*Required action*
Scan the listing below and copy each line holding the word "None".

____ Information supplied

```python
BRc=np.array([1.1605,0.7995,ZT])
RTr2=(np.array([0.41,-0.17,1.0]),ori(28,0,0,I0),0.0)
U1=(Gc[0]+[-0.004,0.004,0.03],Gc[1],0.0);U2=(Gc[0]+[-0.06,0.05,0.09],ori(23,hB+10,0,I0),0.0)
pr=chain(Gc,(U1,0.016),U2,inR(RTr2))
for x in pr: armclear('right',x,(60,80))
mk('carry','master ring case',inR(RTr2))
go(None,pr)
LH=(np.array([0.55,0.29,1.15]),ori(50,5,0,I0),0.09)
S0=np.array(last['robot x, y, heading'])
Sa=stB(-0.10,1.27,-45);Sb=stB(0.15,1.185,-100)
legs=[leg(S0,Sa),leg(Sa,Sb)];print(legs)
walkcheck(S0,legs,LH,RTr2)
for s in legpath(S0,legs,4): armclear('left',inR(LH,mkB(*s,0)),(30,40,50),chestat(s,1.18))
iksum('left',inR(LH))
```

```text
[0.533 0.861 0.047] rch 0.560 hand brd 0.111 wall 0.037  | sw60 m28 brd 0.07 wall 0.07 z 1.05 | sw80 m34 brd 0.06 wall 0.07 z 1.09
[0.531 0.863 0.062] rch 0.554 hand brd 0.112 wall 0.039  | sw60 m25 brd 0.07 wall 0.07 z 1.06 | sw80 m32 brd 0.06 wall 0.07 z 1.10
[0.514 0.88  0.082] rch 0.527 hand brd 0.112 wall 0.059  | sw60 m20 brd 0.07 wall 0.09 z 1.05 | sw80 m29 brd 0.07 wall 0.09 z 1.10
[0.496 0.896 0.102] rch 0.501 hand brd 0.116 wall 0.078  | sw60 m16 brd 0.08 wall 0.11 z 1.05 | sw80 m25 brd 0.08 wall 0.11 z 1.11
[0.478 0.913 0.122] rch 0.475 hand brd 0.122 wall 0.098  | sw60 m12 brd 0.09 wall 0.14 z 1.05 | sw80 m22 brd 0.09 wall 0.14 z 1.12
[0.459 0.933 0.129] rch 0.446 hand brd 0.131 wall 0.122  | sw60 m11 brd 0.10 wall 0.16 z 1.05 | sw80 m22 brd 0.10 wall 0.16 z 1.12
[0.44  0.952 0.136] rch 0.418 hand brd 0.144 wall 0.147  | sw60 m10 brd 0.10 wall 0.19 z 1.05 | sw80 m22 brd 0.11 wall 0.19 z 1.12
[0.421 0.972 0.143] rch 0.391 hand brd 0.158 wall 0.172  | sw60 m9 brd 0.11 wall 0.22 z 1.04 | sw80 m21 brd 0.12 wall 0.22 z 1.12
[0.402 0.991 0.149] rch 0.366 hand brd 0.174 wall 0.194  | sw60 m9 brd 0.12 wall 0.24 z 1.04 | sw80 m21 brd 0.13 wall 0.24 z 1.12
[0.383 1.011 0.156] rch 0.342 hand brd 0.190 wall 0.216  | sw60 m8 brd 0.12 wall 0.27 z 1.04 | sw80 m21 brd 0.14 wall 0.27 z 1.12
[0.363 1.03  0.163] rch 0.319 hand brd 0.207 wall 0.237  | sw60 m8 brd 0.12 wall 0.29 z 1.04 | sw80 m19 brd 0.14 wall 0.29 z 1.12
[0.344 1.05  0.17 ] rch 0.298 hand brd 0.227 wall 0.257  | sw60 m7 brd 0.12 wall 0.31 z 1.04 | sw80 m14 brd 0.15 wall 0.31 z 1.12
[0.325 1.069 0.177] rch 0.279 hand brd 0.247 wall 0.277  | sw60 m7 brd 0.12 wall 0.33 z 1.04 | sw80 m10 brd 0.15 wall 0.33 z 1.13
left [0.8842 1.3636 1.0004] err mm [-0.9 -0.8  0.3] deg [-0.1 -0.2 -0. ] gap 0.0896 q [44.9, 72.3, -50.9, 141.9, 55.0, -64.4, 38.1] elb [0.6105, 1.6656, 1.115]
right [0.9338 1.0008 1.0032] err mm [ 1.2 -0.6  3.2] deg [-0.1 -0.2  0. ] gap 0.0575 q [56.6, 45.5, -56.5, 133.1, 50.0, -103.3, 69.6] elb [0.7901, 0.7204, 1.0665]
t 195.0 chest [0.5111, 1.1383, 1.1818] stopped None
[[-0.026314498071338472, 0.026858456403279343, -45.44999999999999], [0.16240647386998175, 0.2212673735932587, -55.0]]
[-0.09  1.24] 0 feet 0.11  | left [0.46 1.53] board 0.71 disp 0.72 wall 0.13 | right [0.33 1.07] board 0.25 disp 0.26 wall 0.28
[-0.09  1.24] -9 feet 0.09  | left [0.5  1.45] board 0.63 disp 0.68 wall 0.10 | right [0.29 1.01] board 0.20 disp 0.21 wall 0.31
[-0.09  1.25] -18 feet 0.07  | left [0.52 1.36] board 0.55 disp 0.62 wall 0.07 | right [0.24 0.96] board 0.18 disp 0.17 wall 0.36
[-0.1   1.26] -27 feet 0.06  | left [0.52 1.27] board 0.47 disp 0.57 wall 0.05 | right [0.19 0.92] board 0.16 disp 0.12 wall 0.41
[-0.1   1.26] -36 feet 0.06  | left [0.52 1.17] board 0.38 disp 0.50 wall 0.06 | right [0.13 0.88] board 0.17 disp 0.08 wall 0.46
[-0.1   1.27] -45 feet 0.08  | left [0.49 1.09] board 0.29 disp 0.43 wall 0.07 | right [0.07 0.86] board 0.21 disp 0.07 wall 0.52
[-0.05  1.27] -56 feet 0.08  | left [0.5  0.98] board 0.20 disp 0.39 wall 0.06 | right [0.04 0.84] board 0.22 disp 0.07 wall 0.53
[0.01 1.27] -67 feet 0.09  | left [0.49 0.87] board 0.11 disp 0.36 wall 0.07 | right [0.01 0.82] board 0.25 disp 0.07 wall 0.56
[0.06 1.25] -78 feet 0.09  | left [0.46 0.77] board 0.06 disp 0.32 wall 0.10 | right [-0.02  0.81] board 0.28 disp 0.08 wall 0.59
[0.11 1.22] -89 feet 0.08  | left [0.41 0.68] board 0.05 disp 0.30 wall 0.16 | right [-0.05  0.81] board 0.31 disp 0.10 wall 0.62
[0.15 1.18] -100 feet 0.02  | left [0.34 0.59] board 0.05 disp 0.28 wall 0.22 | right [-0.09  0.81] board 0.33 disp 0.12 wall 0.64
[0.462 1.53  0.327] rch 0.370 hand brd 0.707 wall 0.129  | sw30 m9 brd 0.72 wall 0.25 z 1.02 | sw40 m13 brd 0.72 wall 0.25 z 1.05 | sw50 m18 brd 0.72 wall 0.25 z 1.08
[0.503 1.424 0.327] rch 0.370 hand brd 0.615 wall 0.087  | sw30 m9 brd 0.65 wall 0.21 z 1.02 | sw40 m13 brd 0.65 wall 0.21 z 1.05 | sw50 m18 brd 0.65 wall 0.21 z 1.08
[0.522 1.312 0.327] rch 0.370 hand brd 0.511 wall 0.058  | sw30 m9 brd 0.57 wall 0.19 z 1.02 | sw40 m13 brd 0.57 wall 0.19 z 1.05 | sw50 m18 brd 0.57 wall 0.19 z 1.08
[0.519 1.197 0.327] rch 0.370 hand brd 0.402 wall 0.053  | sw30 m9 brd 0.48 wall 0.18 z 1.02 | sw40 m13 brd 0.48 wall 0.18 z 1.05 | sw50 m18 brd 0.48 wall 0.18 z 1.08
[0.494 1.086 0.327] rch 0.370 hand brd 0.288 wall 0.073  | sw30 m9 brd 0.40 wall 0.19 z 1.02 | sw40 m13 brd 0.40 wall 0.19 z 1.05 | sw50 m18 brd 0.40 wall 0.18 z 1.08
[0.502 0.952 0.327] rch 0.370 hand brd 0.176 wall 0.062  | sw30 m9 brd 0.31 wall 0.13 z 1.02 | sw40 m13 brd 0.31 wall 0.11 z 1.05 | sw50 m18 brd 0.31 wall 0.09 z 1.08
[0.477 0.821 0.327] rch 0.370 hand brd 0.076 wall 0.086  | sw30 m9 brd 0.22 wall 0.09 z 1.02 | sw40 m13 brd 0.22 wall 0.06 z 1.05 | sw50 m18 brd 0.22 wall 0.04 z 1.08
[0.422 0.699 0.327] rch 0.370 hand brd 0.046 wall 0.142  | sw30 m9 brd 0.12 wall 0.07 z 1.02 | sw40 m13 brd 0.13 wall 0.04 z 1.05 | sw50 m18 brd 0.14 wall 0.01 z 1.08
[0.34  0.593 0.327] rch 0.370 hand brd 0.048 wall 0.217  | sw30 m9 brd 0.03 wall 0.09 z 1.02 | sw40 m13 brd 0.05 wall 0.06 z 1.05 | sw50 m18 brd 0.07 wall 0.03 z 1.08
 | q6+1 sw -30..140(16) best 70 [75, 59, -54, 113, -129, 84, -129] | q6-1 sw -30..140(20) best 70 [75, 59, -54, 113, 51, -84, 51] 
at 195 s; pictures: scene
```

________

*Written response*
go(None,pr)
t 195.0 chest [0.5111, 1.1383, 1.1818] stopped None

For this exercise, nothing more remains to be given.